The mayor stepped out of the office behind my father. “Ken, there’s still a lot to wrap up. When everything has settled down, we’ll talk about the possibility of reinstatement.”
“The possibility?” Ken said. “You’re firing me?”
“They can’t do that, can they?” Nancy said. “Maybe we could get that lawyer working
on it.”
Ken’s face grew rigid. “I’m afraid that wouldn’t do much good. I serve at the pleasure of the mayor.” I could see he struggled to keep the emotion from his voice. “It’s him, isn’t it?” He pointed to my father. “Now that you have Hank McCall back, you don’t want me.”
The mayor shook his head. “That’s not it.”
“Son,” Dad started.
But Ken wasn’t ready to hear anything from him. Instead he addressed the mayor. “If you’re not pleased with what I did, tell me. Here and now. What did I do wrong?”

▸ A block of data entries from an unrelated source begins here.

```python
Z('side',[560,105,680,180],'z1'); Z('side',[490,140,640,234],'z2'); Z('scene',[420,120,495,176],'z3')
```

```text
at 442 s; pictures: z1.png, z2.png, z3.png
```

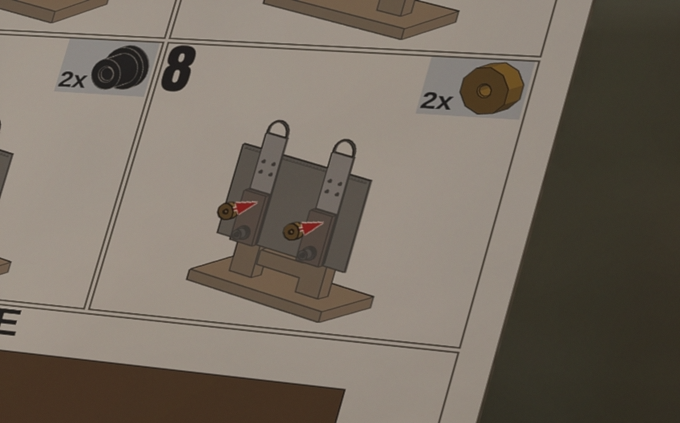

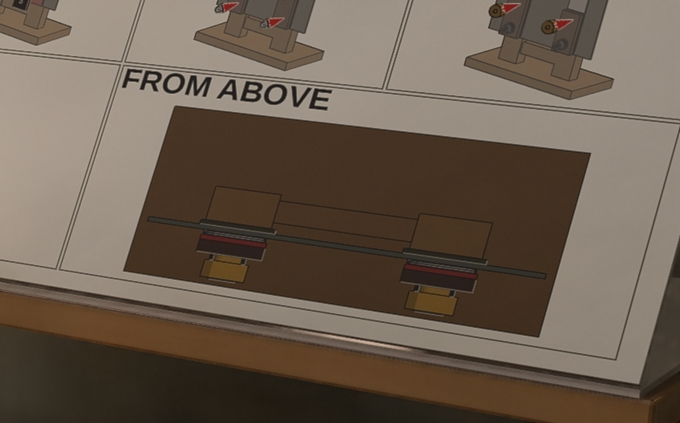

Mayor Briggs took his time to answer, but looked Ken straight in the face. “Fine. A woman in our community was stealing drugs, harboring an undocumented alien, and blackmailing at least one person. That woman lived in your house, right under your nose. If you knew about this—”
“I didn’t,” Ken said.
The mayor cleared his throat. “If you knew about it, people won’t trust your character. If you didn’t know about it, people won’t trust your capability to do this job. This is going to be public knowledge very soon. How much confidence do you think you’ll have in this community when folks learn the truth?”
Ken’s face blanched. “Fine,” he finally said. “You’ll have my resignation on your desk today.”
“But can he do that?” Nancy asked.
“He just did,” Ken said. He strode up to my father, shook his hand, and said, “Good luck.” Then he turned and walked out, his sisters following behind.
I watched him leave, then tapped Dad’s sleeve. “What did he mean, good luck?”
Dad tilted his head toward the office, and I followed him inside. It was a bit crowded. The mayor was still there. Mark Baker sat at my father’s desk wearing plastic gloves and looking over curled paperwork. The Aqua Net safe was also on the desk, now in a plastic evidence bag.
“What did he mean?” I asked again.
“Liz, Mayor Briggs just asked if I’d stay on permanently as chief of police.”
“Dad—” My voice cracked, and my father grew blurry as tears started welling.
“And I was just about to tell him no.” Dad turned to the mayor. “If you’d like, I’d be happy to make a recommendation. You got a good man in Howard Reynolds. He has the experience, the instinct, and the respect of the rest of the men in the department. Give him a few days so he doesn’t feel like he’s stealing his former boss’s job, and I think he’ll take it.”